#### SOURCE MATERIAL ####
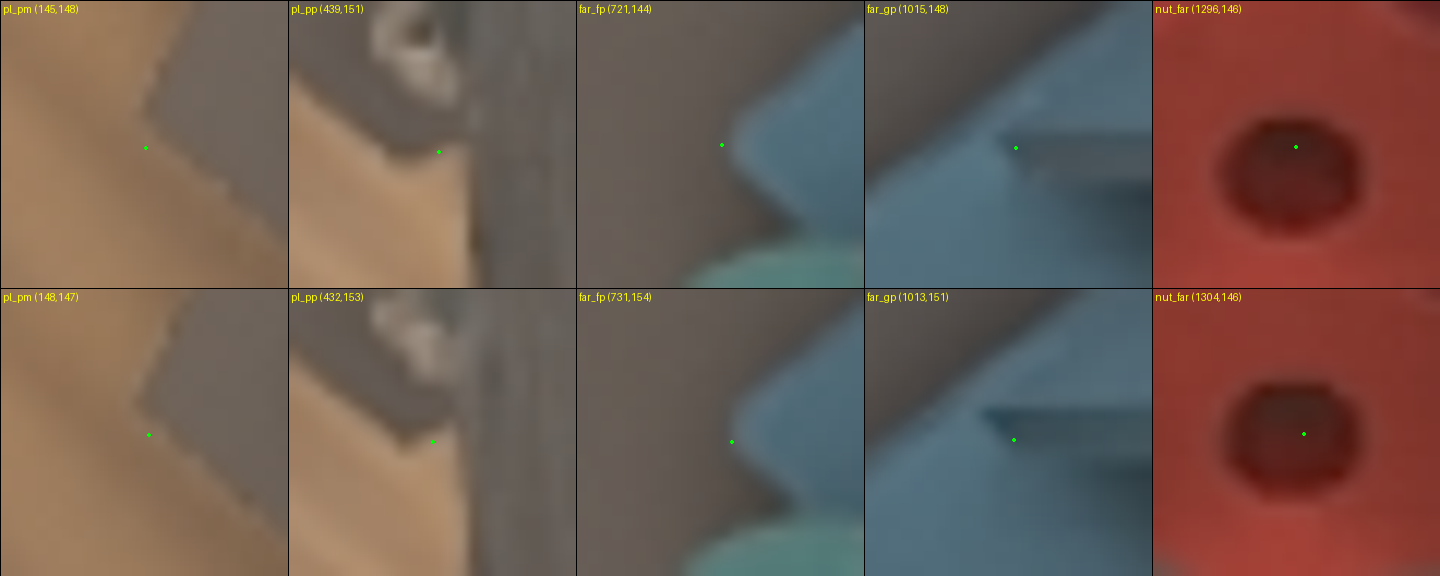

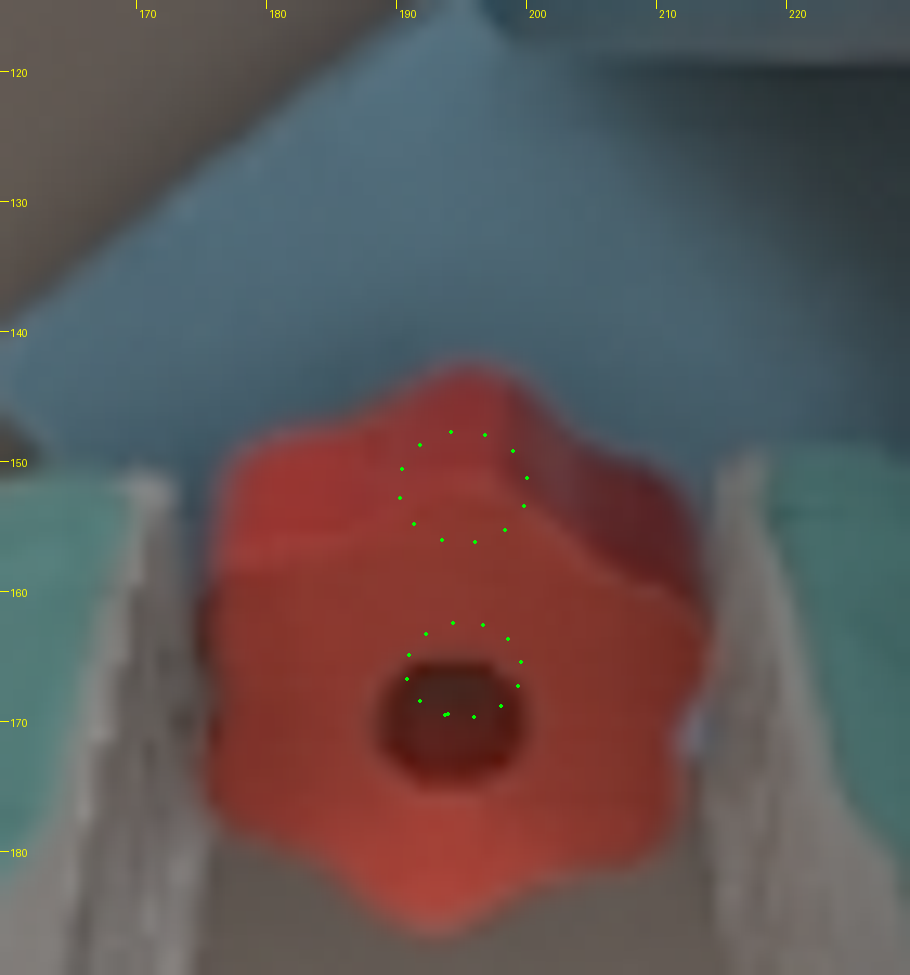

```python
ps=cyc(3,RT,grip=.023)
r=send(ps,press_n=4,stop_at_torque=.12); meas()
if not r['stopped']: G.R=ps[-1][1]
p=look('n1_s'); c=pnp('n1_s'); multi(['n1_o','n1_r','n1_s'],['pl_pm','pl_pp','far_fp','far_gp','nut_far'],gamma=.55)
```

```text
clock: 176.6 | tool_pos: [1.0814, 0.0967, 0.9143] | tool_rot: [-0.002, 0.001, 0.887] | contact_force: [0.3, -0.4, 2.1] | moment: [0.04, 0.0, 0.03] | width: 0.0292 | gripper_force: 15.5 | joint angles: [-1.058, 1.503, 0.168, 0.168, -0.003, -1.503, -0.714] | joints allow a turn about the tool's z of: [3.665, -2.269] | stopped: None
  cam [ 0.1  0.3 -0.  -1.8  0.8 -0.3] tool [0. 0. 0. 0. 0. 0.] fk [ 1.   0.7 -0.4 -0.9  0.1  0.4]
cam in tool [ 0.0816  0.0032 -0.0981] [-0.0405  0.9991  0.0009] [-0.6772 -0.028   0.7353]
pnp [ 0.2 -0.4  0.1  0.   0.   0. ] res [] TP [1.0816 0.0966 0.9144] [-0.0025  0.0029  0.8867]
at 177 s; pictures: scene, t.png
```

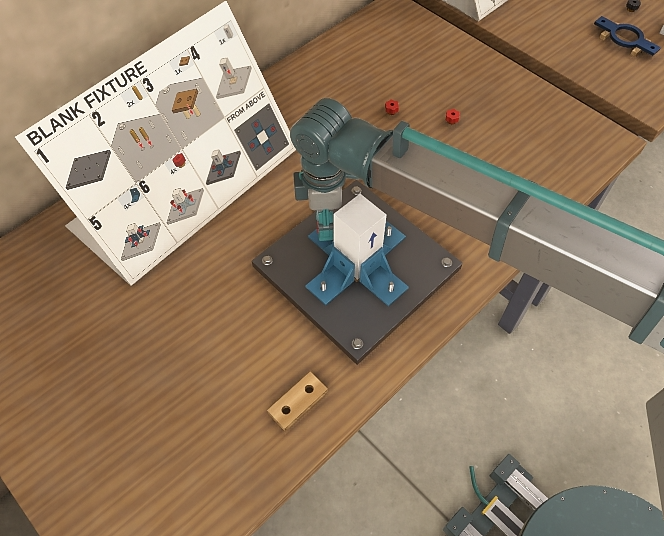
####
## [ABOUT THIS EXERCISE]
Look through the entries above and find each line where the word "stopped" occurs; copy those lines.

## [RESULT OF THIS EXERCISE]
if not r['stopped']: G.R=ps[-1][1]
clock: 176.6 | tool_pos: [1.0814, 0.0967, 0.9143] | tool_rot: [-0.002, 0.001, 0.887] | contact_force: [0.3, -0.4, 2.1] | moment: [0.04, 0.0, 0.03] | width: 0.0292 | gripper_force: 15.5 | joint angles: [-1.058, 1.503, 0.168, 0.168, -0.003, -1.503, -0.714] | joints allow a turn about the tool's z of: [3.665, -2.269] | stopped: None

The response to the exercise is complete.